North Carolina reaches 100 percent broadband connectivity in K-12 schools
Twelve years after the state launched its School Connectivity Initiative with the intention of boosting high-speed networks and technology access across public schools, North Carolina says it has equipped every K-12 classroom with high-speed broadband access.
State Lt. Gov. Dan Forest said the state will finalize the broadband infrastructure for the remaining classrooms lacking a high-speed connection later this year. Forest and a number of other state and federal education and broadband leaders, including Federal Communications Commission (FCC) Chairman Ajit Pai, celebrated the achievement at a local high school on Tuesday.
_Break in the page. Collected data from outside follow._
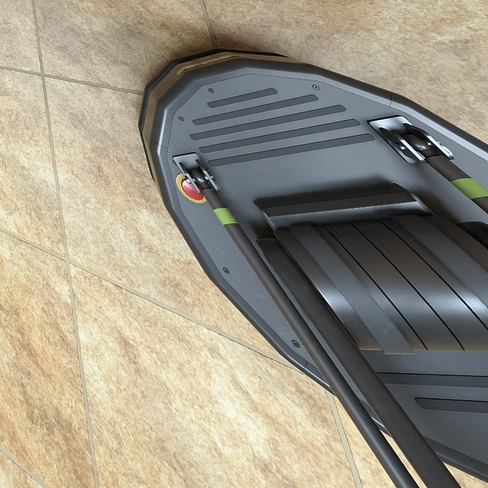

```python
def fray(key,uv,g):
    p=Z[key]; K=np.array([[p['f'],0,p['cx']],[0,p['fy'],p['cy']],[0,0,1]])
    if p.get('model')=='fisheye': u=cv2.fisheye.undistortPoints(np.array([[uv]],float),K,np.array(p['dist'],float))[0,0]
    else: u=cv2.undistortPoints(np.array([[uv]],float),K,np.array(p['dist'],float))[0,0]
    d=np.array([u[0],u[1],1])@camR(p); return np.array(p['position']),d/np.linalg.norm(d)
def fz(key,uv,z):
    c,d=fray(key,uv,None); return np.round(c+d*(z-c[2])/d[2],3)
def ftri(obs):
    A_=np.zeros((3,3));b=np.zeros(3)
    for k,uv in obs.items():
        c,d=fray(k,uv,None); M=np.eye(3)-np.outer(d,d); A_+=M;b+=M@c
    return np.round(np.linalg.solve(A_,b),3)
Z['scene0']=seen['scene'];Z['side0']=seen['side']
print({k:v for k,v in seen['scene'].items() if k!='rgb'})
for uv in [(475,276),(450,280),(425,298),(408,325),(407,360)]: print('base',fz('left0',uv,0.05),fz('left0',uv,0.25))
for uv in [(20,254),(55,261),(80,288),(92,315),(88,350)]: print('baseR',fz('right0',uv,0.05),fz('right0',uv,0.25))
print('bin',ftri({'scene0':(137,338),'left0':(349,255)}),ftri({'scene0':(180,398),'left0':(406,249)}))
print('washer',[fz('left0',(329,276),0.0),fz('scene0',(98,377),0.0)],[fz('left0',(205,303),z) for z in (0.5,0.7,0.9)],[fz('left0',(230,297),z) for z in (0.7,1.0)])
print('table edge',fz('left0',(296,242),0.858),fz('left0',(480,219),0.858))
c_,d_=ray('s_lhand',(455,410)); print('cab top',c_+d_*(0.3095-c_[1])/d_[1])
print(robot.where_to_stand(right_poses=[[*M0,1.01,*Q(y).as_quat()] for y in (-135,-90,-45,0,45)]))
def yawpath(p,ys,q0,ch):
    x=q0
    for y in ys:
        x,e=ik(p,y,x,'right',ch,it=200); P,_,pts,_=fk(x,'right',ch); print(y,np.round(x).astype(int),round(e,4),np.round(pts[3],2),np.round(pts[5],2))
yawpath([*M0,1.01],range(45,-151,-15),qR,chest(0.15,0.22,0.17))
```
Forest commended the program’s successes, even before completion, referencing the progress that the high school he was speaking at had made partly through access to broadband and classroom technology — from an F to a C, according to the state’s School Performance Grades.
“Connecting all of our public school classrooms to high-speed broadband will bridge the education divide, allowing opportunity for an excellent education to all public school students,” Forest said.
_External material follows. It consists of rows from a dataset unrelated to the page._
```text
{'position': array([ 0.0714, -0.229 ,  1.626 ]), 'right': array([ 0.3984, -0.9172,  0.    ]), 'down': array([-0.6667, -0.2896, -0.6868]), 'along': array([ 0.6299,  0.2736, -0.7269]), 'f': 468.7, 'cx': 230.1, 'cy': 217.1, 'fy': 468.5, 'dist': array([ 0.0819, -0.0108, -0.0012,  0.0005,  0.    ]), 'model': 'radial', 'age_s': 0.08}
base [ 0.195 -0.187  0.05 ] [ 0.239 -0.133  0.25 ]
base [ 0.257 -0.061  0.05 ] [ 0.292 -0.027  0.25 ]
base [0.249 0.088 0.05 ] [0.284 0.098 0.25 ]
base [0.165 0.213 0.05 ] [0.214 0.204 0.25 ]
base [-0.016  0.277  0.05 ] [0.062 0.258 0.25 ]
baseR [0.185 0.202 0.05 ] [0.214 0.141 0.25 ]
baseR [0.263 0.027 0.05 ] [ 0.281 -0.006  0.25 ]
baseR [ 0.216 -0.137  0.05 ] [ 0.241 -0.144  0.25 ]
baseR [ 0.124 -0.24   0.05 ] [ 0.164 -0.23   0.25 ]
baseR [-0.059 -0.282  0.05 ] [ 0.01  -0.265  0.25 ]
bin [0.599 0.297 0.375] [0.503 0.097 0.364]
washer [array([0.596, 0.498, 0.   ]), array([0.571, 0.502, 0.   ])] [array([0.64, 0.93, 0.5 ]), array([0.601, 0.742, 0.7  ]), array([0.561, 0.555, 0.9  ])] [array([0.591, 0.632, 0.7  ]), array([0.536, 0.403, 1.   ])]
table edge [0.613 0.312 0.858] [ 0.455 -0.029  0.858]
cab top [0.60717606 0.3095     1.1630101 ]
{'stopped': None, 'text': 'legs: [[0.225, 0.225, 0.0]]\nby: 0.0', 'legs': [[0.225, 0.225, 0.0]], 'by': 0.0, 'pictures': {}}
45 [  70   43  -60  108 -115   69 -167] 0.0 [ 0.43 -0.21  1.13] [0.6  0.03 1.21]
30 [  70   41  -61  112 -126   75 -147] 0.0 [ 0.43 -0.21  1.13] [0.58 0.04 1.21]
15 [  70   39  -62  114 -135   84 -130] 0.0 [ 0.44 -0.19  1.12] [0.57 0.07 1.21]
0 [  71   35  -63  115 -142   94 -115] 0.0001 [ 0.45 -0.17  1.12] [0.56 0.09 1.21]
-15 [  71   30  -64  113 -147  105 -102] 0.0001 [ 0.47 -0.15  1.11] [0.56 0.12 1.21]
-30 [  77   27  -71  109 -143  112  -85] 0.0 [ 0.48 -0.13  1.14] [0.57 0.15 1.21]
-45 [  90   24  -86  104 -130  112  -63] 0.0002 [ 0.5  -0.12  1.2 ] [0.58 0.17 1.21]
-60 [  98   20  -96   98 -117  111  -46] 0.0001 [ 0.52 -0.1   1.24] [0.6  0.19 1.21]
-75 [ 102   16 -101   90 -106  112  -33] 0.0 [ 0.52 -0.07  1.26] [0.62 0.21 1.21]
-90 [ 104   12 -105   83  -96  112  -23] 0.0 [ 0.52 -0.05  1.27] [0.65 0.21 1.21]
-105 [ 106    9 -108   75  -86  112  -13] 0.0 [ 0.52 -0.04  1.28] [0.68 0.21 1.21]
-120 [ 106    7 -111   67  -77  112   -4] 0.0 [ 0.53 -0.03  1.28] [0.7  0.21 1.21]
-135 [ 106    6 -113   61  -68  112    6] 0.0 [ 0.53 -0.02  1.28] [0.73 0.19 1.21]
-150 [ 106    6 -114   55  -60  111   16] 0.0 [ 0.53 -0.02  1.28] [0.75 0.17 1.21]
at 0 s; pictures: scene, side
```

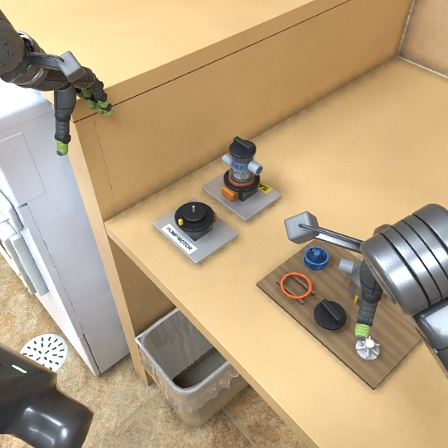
Initial estimates said high-speed broadband would not reach 100 percent of North Carolina classrooms until 2022. Forest credited the state’s Digital Learning Plan with accelerating the broadband goals and bumping up the timeline. Through the Digital Learning Plan, state officials in 2014 began publishing specific policies and steps for educators to take for a smooth transition to digital learning.
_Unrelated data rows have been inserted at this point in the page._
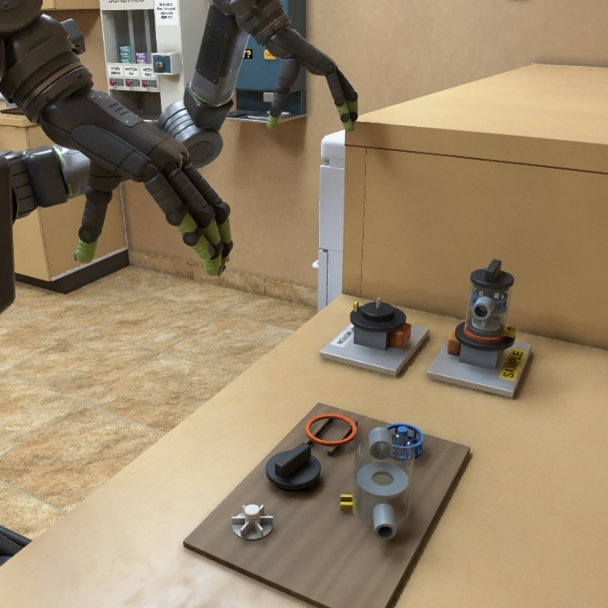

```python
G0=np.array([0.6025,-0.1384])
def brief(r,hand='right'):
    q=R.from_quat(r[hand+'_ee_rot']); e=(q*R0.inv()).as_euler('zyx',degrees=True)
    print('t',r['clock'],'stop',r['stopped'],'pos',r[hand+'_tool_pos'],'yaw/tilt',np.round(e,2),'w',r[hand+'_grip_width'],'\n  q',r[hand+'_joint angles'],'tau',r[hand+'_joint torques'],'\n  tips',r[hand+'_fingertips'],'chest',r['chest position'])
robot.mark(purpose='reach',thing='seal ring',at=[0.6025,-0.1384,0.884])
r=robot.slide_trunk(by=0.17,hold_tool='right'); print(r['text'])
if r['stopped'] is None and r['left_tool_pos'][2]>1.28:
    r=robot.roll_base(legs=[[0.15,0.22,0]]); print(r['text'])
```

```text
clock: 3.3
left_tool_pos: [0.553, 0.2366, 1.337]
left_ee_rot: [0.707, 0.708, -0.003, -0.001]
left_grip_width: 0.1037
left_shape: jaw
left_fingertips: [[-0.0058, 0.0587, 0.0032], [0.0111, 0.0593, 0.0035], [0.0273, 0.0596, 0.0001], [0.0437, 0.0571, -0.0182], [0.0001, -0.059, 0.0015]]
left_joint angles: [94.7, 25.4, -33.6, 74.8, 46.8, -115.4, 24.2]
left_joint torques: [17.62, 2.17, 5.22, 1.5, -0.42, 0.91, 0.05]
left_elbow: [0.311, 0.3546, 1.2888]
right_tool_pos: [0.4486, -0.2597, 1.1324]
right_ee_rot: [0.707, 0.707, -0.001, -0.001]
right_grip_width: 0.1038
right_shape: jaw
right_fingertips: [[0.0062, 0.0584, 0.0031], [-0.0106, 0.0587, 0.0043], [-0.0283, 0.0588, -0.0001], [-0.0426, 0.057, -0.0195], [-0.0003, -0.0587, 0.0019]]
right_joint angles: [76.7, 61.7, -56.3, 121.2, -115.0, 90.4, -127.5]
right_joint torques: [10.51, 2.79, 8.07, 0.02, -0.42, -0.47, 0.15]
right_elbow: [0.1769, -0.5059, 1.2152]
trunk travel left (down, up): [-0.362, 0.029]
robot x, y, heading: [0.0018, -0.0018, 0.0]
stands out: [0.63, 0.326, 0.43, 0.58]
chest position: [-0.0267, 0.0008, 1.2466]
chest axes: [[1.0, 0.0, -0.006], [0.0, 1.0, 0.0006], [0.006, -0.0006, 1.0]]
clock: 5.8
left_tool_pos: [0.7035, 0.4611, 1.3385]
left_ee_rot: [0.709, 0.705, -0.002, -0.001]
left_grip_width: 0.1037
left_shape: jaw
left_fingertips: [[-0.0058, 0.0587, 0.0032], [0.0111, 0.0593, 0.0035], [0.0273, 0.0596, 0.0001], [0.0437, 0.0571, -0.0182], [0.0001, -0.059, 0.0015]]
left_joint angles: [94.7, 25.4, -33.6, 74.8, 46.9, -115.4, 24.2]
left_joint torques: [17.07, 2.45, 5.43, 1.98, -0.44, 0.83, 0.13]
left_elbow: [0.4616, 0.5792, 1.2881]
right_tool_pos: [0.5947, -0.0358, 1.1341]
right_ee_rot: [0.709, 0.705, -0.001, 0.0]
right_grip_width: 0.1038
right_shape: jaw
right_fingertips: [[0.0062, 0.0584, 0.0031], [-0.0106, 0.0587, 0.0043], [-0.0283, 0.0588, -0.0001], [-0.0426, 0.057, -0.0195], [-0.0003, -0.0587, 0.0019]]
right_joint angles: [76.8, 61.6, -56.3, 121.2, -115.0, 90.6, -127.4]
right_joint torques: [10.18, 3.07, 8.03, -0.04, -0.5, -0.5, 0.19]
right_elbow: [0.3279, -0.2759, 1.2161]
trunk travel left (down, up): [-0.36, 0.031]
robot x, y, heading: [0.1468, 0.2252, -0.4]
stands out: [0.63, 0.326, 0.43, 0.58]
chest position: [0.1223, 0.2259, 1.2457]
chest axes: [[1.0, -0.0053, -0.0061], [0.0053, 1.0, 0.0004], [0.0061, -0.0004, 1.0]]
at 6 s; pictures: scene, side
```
“That’s just way too long. I said, ‘What do we have to do to speed this thing up?'” he said.
North Carolina officials say theirs is the first state to reach complete classroom connectivity, and Tracy Weeks, executive director of the State Educational Technology Directors Association (SETDA), confirmed this to EdScoop. However, other states, including Arkansas in 2017, have made similar claims.
North Carolina needs high-speed broadband in schools to effectively teach computer science, a field that currently has 18,000 open positions in the state, according to State Superintendent Mark Johnson. But a lack of broadband access in kids’ homes even when it’s available at school — a concept known as the “homework gap” — needs addressing as well, officials said.
The Institute of Museum and Library Sciences recently awarded $250,000 in grant money to the State Library of North Carolina and the Broadband Infrastructure Office of the North Carolina Department of Information Technology to fund four libraries with Wi-Fi hotspots that students can borrow to gain access to Wi-Fi at home. Nearly 10 percent of North Carolina houses with school-aged children don’t have access to Wi-Fi, said State Librarian Cal Shephard in a recent statement, and the funds will be used to provide access for 300 families over two years.